Over the next few weeks, the city came back to life gradually, which meant that immediate danger passed and massive inconvenience set in. Crews were still searching for bodies down along the coast, but in Houston the talk was of which businesses were open. Kroger! Central Market! Society hairstylist Cerón’s salon! The news passed via word of mouth, in exuberant tones. The ingenuity that is so much a part of life here resumed: Some people started filching ice from the POD and selling it for $6 a bag a block away; owners of houses with power strung extension cords to those who didn’t. A neighbor whose best friend worked for a phone company invited him to come over to watch a football game—provided he bring his command center RV with the (functioning) big-screen TV. People surreptitiously used plugs at Target to charge their cell phones. There was a lot of drinking, most of it friendly, maybe because there was a lot of boredom. My house was taken over by teenagers who lacked power at home; they read David Sedaris out loud to one another and, on “hurrication” for an average of ten school days, ate a breathtaking amount. There was something very twentieth century about it all—we watched network TV (no cable, even if you had power) and read the Chronicle. The newspaper, beset by budget cuts and layoffs, outdid itself with storm news and survival tips; the only thing people were happier to see than their paper was a CenterPoint Energy truck. When one came around, you could hear cheers from blocks away.

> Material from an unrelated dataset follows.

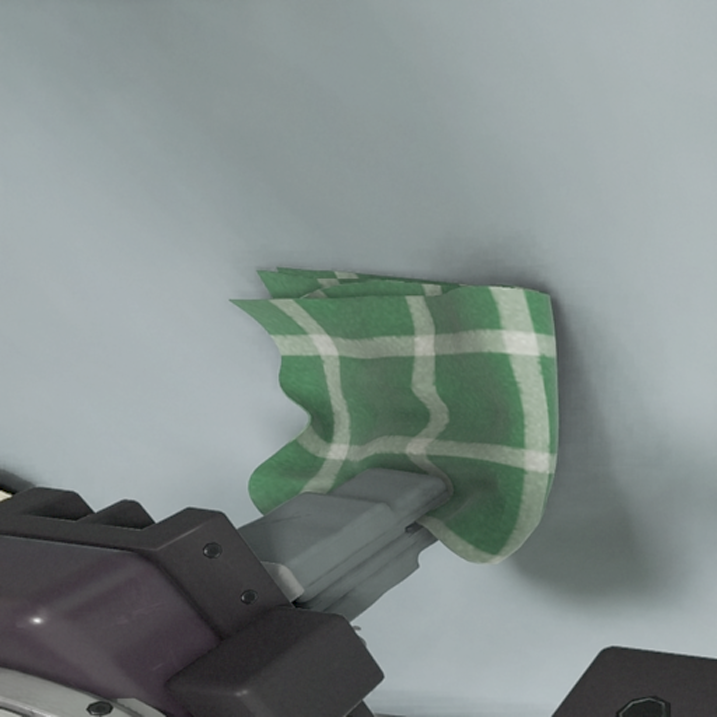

I knew we were getting back to normal when our big-city irascibility returned. Local pols used Ike to advance themselves, claiming credit or assigning blame. A woman in West Houston posted a yard sign declaring “Hot Housewife seeks Lineman, 13 days without,” while a power-starved if history-challenged resident of my neighborhood compared CenterPoint to Hitler, Osama, and Enron (in that order) on a large banner on his fence. The financial crisis on Wall Street was accompanied here by the predictable plaint that Houston’s problems were being ignored.

Well, they were. Houston was wounded, not vanquished. We knew the difference between what had happened to us and what had happened on the coast. The worst-hit here lost a few weeks of normal life; those in Ike’s direct path lost their homes, jobs, and maybe, when the death toll is finalized, even their loved ones. We went back to work, accepted invitations to rescheduled events, made kids do their makeup homework, and planted new trees that would never replace the ones that were lost. I added my packages of Ike MREs to the Alicia stockpile of canned limas. I put the flashlights, lanterns, and crank radio someplace I will soon forget. I will probably buy a $50 five-day cooler and probably not buy a $3,500 generator, which will be a mistake. I know I’ll regret it when the next one hits.